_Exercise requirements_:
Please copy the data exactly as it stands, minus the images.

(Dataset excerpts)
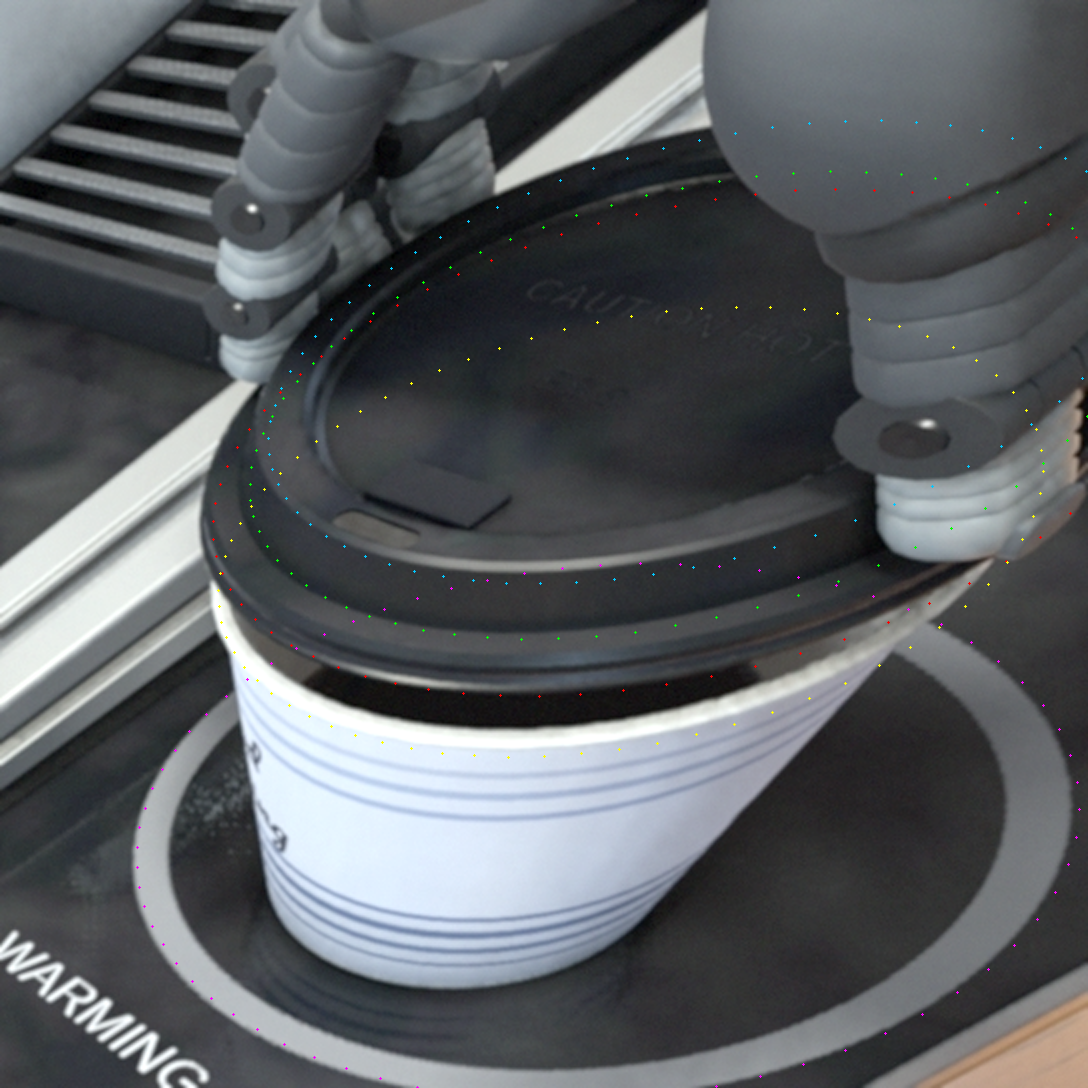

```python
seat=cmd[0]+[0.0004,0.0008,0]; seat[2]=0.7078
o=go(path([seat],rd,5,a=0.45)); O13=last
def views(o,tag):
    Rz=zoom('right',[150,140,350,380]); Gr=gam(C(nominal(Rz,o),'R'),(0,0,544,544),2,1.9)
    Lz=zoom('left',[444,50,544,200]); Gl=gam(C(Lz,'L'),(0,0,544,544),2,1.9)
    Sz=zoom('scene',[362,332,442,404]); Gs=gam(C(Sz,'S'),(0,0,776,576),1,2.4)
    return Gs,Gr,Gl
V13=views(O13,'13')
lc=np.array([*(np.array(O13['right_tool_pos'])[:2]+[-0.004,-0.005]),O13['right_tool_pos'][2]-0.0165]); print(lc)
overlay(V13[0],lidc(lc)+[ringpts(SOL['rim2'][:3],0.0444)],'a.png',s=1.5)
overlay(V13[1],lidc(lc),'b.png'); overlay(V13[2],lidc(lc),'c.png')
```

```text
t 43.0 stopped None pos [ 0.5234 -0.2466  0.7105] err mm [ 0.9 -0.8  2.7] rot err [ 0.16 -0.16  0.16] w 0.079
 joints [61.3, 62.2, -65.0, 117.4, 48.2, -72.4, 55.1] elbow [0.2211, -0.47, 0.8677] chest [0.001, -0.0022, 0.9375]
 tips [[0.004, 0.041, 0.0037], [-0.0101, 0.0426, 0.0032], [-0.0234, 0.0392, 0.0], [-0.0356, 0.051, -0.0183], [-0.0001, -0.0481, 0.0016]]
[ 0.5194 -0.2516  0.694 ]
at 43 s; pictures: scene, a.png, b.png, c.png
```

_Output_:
```python
seat=cmd[0]+[0.0004,0.0008,0]; seat[2]=0.7078
o=go(path([seat],rd,5,a=0.45)); O13=last
def views(o,tag):
    Rz=zoom('right',[150,140,350,380]); Gr=gam(C(nominal(Rz,o),'R'),(0,0,544,544),2,1.9)
    Lz=zoom('left',[444,50,544,200]); Gl=gam(C(Lz,'L'),(0,0,544,544),2,1.9)
    Sz=zoom('scene',[362,332,442,404]); Gs=gam(C(Sz,'S'),(0,0,776,576),1,2.4)
    return Gs,Gr,Gl
V13=views(O13,'13')
lc=np.array([*(np.array(O13['right_tool_pos'])[:2]+[-0.004,-0.005]),O13['right_tool_pos'][2]-0.0165]); print(lc)
overlay(V13[0],lidc(lc)+[ringpts(SOL['rim2'][:3],0.0444)],'a.png',s=1.5)
overlay(V13[1],lidc(lc),'b.png'); overlay(V13[2],lidc(lc),'c.png')
```

```text
t 43.0 stopped None pos [ 0.5234 -0.2466  0.7105] err mm [ 0.9 -0.8  2.7] rot err [ 0.16 -0.16  0.16] w 0.079
 joints [61.3, 62.2, -65.0, 117.4, 48.2, -72.4, 55.1] elbow [0.2211, -0.47, 0.8677] chest [0.001, -0.0022, 0.9375]
 tips [[0.004, 0.041, 0.0037], [-0.0101, 0.0426, 0.0032], [-0.0234, 0.0392, 0.0], [-0.0356, 0.051, -0.0183], [-0.0001, -0.0481, 0.0016]]
[ 0.5194 -0.2516  0.694 ]
at 43 s; pictures: scene, a.png, b.png, c.png
```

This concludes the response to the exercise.